General Agreement on Trade in Services (GATS)
Negotiated in the Uruguay round. GATS does not require any service to be deregulated or privatized.Government services are specially carved out of the agreement and are defined in the agreement as those that are not supplied commercially and do not compete with other suppliers but must be rationalized and be made transparent.
Intellectual Property Rights (IPR)
Intellectual Property (IP) refers to creations of the mind, such as inventions; literary and artistic works; designs; and symbols, names and images used in commerce. Intellectual property rights (IPRs) are the protections granted to the creators of IP which enable people to earn recognition or financial benefit from what they invent or create. Usually limited time.
IPR in India
1.Copyright: Copyrights protect the “expression of ideas”. Copyright Act 1957. 60 years.
2.Patents: A patent is a right, granted by the government, to exclude others from making, using, or selling your invention. “Indian Paten Act 1970”. 20 years.
3.Trademarks: Trademark is typically a name, word, phrase, logo, symbol, design, image or a combination of these elements. The Trade Marks Act 1999”. Can be Indefinite.
4.Trade Secrets: Broadly speaking, any confidential business information which provides an enterprise a competitive edge may be considered a trade secret. Are protected without any procedural formalities and can be protected for an unlimited period of time.
5.A geographical indication is a sign used on products that have a specific geographical origin and possess qualities or a reputation that are due to that origin. However, a protected geographical indication does not enable the holder to prevent someone from making a product using the same techniques as those set out in the standards for that indication. Protection for a geographical indication is usually obtained by acquiring a right over the sign that constitutes the indication. Trade Marks Act, 1999. Eg Basmati Rice, Banglar Rasogolla of West Bengal. 10 years.
6. Industrial Designs: In a legal sense, an industrial design constitutes the ornamental or aesthetic aspect of an article. Design Act 2000. 10 years.

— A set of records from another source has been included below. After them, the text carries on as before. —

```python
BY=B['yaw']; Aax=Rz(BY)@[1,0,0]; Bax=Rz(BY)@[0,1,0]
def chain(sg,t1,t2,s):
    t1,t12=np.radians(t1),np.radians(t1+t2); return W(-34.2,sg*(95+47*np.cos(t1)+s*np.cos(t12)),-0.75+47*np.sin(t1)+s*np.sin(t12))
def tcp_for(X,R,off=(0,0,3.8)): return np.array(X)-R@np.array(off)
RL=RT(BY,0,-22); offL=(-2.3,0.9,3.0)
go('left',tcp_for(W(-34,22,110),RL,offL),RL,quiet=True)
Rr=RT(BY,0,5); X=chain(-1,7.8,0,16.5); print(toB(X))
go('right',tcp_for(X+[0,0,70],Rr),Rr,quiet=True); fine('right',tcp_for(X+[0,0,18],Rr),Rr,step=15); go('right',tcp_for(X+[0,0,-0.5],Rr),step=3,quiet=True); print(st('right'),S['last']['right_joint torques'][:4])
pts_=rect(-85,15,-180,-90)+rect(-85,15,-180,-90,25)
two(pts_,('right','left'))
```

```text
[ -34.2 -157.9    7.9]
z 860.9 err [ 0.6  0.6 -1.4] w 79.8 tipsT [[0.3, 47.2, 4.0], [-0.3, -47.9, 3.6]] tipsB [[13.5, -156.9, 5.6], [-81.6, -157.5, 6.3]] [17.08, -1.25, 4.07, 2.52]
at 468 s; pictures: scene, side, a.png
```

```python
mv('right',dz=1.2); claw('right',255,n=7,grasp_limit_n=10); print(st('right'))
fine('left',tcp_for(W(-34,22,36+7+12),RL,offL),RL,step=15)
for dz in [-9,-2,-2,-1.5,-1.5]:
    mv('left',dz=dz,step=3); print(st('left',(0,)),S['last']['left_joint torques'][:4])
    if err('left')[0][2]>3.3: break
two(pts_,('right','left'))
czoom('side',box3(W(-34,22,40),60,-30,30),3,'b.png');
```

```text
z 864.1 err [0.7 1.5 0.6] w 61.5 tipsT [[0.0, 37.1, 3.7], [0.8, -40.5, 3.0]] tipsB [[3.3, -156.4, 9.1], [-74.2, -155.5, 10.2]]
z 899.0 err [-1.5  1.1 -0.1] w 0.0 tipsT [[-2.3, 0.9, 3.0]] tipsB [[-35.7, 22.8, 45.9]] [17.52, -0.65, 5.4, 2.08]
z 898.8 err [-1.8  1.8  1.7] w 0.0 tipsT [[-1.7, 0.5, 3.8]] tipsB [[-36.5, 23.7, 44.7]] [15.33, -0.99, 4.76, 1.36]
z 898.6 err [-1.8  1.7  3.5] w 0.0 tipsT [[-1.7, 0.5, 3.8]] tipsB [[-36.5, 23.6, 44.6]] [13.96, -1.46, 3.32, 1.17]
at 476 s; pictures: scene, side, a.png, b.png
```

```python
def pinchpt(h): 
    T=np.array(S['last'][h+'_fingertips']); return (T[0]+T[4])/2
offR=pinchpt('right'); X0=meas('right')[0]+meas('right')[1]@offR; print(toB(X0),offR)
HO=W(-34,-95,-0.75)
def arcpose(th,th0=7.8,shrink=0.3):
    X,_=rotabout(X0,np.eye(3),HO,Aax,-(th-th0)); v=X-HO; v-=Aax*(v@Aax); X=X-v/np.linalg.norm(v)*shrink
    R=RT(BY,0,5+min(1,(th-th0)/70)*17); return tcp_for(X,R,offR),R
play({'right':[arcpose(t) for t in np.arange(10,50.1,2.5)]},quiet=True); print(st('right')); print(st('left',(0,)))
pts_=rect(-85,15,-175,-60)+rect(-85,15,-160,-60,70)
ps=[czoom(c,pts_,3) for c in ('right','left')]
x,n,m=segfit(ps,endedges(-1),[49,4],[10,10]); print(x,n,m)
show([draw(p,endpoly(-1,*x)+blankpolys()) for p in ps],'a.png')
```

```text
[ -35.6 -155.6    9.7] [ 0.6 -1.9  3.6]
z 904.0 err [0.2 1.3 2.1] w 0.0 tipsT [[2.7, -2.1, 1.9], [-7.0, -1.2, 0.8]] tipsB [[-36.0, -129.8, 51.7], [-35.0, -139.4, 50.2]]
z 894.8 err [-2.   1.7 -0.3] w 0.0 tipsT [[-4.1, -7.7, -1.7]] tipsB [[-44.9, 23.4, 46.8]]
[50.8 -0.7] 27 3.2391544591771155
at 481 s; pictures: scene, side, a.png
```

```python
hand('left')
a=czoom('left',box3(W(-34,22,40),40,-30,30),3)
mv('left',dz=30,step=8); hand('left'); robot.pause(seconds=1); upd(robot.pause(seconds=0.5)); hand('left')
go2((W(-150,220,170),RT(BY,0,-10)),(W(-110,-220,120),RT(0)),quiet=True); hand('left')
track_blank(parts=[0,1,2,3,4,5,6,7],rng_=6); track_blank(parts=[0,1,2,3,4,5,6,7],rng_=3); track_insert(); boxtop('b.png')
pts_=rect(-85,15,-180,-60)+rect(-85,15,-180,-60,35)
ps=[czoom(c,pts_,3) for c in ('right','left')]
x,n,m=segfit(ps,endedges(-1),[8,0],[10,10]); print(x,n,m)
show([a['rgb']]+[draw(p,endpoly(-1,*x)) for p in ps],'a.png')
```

“Ever greening of Patents” meaning
is referred to the practice whereby pharmaceutical firms extend the patent over products that are about to expire by doing minor reformulations or other iterations of the drug, without necessarily increasing the therapeutic efficacy.
Trade Related Aspects of Intellectual Property Rights (TRIPS)
establishes a minimum level of protection that each member country has to give to the intellectual property of fellow WTO members. Protection, Enforcement and technology transfer.
Generic Drugs:
A generic drug is a medication that has exactly the same active ingredient as the brand name drug and yields the same therapeutic effect. They do not need to contain the same inactive ingredients as the brand name product, say colour or taste can be different. However, a generic drug is generally marketed after the brand name drug’s patent has expired, which may take up to 20 years. So, during the protection period of 20 years, the patent owner tries to recover its cost which it has spent on research and development.